Partai Golkar merasa yakin apa yang dilakukan pasangan Supiyardi-Encep (SAE) tidak akan dikabulkan oleh Mahkamah konstitusi (MK) terkait gugatan pemilukada yang kini sedang bergulir.

Bendahara Partai Golkar Kota Cimahi H, Nabsun saat diwawancara wartawan digedung DPRD Kota Cimahi mengatakan, pihaknya sangat yakin jika kemenangan Pasti itu sudah ada di tangan, pasalnya KPU Kota Cimahi secara tegas sudah menetapkan bahwa pemenang pemilihan umum Walikota dan Wakil walikota Cimahi 8 september lalu adalah pasangan PASTI.

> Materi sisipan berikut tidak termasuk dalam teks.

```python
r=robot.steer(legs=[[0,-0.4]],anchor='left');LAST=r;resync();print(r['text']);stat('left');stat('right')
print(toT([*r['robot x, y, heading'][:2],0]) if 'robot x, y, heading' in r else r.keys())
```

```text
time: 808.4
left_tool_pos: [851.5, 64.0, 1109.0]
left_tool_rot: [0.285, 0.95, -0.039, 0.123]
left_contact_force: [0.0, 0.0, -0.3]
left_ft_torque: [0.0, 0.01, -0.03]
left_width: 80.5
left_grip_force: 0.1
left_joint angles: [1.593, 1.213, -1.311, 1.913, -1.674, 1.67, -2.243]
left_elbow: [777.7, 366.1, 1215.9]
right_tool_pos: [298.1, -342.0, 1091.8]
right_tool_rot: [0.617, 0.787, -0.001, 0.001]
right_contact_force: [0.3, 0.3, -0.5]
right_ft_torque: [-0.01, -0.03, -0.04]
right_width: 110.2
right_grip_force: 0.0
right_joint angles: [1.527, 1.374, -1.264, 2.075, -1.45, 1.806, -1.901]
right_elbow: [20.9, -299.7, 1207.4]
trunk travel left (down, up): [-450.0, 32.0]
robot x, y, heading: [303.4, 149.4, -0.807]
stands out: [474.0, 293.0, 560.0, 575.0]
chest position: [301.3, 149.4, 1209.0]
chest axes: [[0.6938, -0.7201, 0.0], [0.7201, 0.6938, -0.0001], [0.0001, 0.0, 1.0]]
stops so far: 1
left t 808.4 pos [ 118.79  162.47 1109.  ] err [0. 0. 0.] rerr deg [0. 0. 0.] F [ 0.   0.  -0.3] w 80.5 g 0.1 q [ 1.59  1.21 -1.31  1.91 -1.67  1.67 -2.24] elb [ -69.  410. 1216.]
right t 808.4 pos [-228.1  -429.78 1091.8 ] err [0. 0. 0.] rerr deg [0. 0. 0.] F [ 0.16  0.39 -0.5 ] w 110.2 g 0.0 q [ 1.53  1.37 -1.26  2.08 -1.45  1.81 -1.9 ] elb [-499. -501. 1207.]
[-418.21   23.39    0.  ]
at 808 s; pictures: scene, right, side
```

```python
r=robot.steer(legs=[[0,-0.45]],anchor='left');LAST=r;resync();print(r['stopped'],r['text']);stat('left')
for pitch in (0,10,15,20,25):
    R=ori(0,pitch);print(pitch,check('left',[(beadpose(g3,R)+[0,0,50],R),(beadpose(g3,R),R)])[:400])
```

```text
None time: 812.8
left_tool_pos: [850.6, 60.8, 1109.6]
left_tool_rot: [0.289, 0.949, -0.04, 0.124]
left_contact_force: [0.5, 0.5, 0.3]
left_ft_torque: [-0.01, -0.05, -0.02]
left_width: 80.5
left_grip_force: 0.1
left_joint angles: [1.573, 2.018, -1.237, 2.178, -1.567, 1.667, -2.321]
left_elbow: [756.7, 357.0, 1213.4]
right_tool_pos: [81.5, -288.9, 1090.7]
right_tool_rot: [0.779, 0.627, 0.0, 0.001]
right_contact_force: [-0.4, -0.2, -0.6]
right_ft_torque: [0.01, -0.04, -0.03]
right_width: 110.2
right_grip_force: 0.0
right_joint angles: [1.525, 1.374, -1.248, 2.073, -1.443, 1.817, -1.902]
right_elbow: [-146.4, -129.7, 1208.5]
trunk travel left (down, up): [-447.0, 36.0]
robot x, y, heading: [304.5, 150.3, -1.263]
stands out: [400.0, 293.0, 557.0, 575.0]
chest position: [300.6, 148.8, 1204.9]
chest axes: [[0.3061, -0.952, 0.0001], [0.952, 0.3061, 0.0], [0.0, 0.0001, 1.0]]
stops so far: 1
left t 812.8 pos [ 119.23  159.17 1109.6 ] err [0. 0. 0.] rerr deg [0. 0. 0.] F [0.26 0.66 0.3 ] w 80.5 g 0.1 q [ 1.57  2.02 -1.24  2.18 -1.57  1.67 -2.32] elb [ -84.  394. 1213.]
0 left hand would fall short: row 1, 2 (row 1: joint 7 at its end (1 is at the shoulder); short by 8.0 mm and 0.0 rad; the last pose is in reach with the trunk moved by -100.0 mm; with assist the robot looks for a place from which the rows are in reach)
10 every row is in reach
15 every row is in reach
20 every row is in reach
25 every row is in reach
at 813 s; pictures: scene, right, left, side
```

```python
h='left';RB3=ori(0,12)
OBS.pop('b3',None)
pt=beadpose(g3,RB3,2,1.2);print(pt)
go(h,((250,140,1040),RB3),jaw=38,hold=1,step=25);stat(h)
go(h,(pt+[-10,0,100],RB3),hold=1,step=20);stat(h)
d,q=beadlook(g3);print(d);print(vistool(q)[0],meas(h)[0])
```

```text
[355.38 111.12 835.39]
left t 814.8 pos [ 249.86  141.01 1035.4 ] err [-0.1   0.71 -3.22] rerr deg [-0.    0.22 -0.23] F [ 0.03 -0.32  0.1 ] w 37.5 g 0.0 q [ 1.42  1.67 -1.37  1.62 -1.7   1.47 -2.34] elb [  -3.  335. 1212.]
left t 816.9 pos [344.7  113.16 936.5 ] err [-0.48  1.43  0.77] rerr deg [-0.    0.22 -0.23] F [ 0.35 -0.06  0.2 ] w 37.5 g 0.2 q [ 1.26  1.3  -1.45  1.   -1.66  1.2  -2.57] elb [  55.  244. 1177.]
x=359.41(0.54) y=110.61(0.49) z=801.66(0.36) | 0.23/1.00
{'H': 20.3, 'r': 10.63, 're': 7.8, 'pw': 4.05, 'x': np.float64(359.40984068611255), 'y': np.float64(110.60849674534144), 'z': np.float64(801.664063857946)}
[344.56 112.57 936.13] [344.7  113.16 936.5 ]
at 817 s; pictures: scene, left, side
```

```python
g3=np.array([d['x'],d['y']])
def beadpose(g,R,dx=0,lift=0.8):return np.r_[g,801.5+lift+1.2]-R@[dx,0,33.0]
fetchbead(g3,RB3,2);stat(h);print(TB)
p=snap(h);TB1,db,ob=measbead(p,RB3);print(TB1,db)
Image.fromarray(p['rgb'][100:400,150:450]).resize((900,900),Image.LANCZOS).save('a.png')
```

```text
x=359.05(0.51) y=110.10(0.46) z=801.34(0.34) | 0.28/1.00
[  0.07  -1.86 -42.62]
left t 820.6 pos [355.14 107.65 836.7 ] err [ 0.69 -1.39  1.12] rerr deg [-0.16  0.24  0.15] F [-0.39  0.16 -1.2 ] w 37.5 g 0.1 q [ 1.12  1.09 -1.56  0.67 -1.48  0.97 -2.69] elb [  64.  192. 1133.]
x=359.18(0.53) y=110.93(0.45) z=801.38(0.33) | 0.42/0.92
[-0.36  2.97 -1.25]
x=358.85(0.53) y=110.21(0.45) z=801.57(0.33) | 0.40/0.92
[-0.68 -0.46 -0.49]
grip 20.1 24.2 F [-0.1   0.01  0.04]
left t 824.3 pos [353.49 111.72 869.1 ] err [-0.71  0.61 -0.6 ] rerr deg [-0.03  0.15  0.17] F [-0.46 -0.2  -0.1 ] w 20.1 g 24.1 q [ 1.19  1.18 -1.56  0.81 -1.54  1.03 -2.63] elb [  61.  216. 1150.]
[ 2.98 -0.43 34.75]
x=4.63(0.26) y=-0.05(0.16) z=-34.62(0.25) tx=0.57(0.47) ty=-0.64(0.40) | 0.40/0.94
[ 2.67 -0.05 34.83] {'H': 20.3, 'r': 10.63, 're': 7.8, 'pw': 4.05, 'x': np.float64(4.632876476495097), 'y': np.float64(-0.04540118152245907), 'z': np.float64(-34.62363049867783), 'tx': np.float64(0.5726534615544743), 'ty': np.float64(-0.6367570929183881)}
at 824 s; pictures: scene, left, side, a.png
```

Menurutnya, pihaknya sangat yakin jika apa yang dimohon pasangan SAE kepada Mahkamah konstitusi itu akan dimenangkan oleh pasangan Pasti. Namun, jika pasangan SAE tetap melakukan gugatan ke MK hal itu merupakan suatu yang wajar, jika ada ketidak puasan.

”Sah-sah saja mereka menyampaikan gugatan ke MK, tapi dari kubu kita juga sudah menyiapkan saksi-saksi untuk melengkapi materi persidangan di MK, saya yakin pasangan PASTI akan dilantik menjadi walikota dan wakil walikota Cimahi,” katanya.

Sementara itu, Ketua Pengurus Kecamatan (PK) Partai Golkar Cimahi Selatan yang juga anggota Fraksi Partai Golkar DPRD Kota Cimahi Winarsa Gunawan mengatakan, sebagai kader partai dirinya sangat mendukung apa yang dilakukan tim kuasa hukum pasangan PASTI, gugatan yang disampaikan kepada MK akan ada putusan yang jelas secara hukum, namun pihaknya tetap menunggu apa yang akan ditetapkan MK terkait gugatan tersebut.

“Yang jelas, kita hargai upaya yang dilakukan oleh pasangan lain untuk melayangkan gugatan sebagai sebuah hak, namun kita harus tetap patuh melaksanakan apa yang jadi putusan, MK jadi kita tunggu saja apa yang MK putuskan,” paparnya.

Sementara itu, tim pasangan TIBA Alfian menyatakan, genderang perang politik di Pilkada Cimahi sudah usai dilaksanakan. Sedangkan soal gugatan di Mahkamah konstitusi merupakan hal yang wajar dilakukan, sebagai bagian dari proses demokrasi.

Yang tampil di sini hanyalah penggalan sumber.